Wages in Mexico are more stable than in China, where some regions are seeing increases of up to 20 percent in labor costs. That combined with high inflation in China and rising sea transport costs, are additional factors making Mexico a more desirable destination for international companies in North America.
TECT Aerospace for example started manufacturing aviation parts in Mexico this year. The company expects their new factory in Guanajuato, Mexico to employ 50 full-time staff when the plant is fully operational. Growth spurred by an increase in the production of jetliners and military projects necessitated the expansion. So far, the launch has gone well, according to Ray May, director general of TECT Aerospace. “The quality and work ethic of the workforce, and support provided by local and regional governments has been instrumental in the smooth startup of operations.”

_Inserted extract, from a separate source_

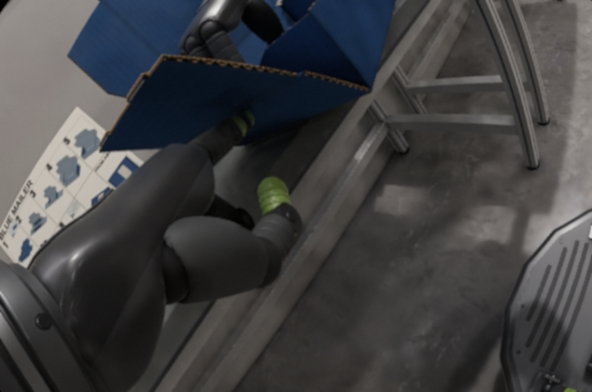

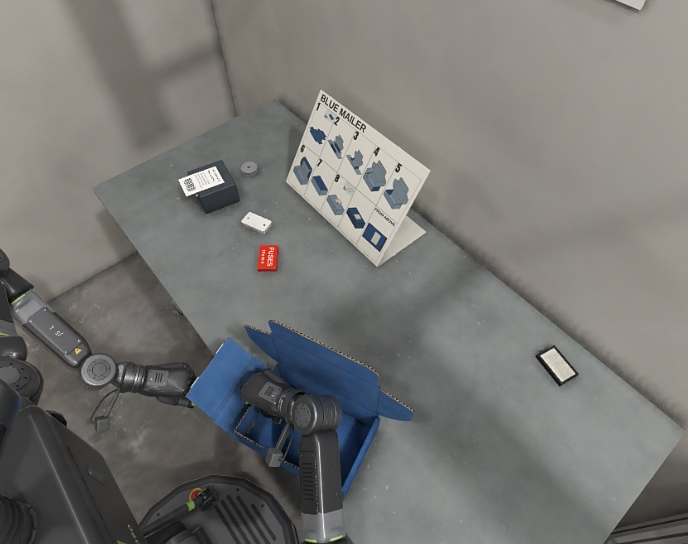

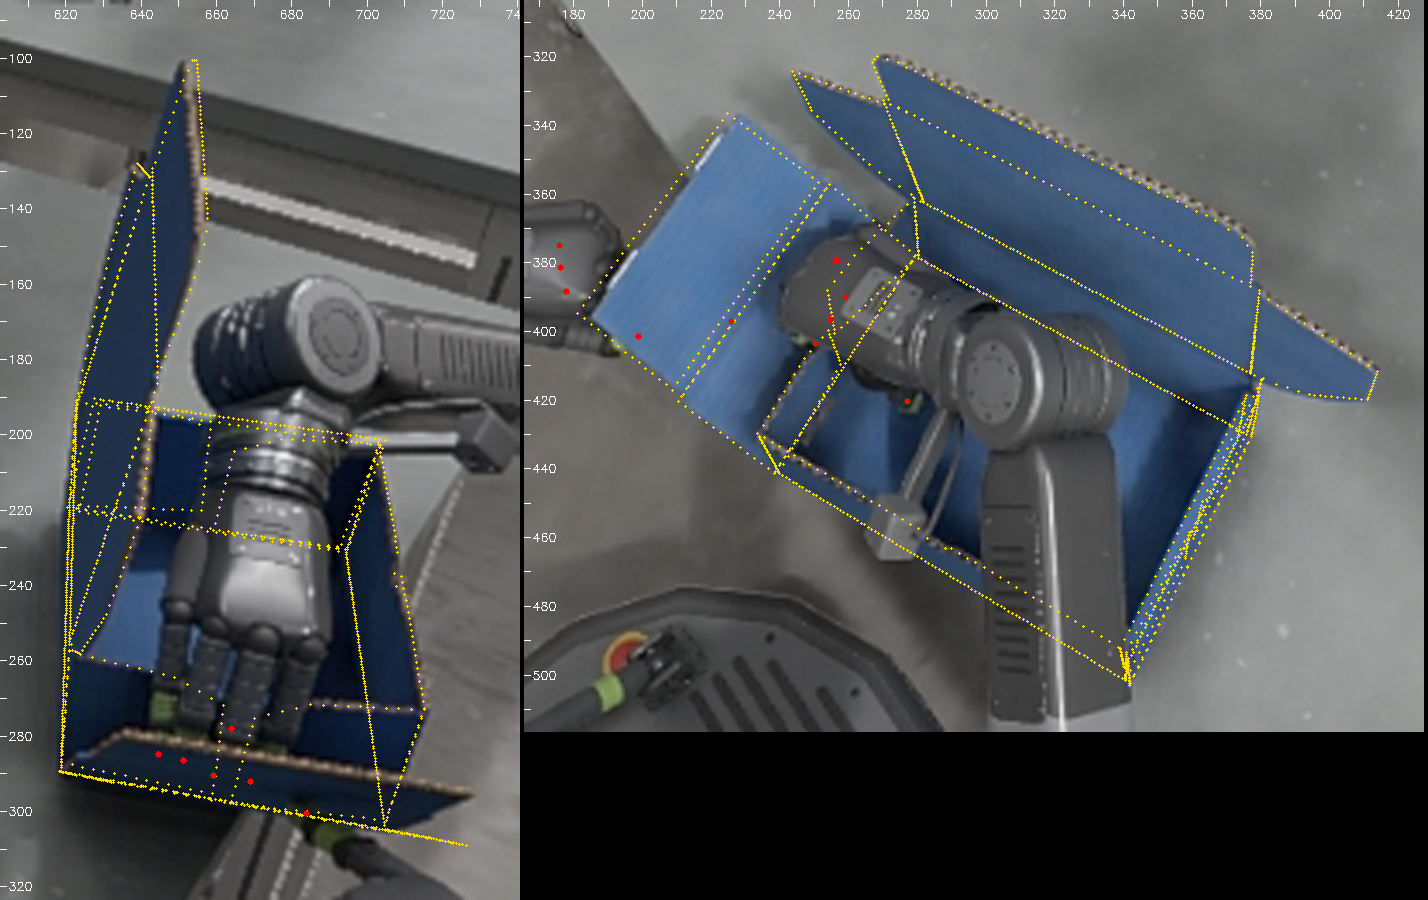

This sentiment is not coincidental, as the Mexican government has invested heavily over the past decade in educational programs and other engineering and technology training, in efforts to develop a workforce more attractive to multinationals from the U.S. and elsewhere. Mexican universities have churned out a large number of engineers (some estimate up to 500,000 students are enrolled in engineering programs across Mexico) who also possess solid English skills, ready to put their expertise to work.
Privately-held tier two and three suppliers are also discovering that a presence in Mexico not only permits them to continue serving their traditional tier one customers, but as well exposes them to the increasing opportunities granted by the wide range of Asian OEMs also flocking to the region.
Nissan for example has already laid the foundation for its new manufacturing complex in Aguascalientes, its third in Mexico and the second in the state. The complex is being established to increase manufacturing capacity needed to satisfy the high demand for Nissan vehicles in the domestic and international markets. The location will include a supplier park and a quality proving ground.
In fact, Japanese automakers are opening new plants one after another. Koito Manufacturing has decided to build a production site in Mexico as well. As Japan’s largest automotive lamp manufacturer they are currently choosing where to locate the plant. Expected to take around 10 months to construct, the company expects that its facility will be completed well before automakers such as Nissan and Mazda increase Mexican production in early 2014.
There are many reasons to establish manufacturing and R&D facilities in Mexico. With the ease of entering the country, it’s now become attractive to all firms looking to gain a competitive advantage – not just the big guys.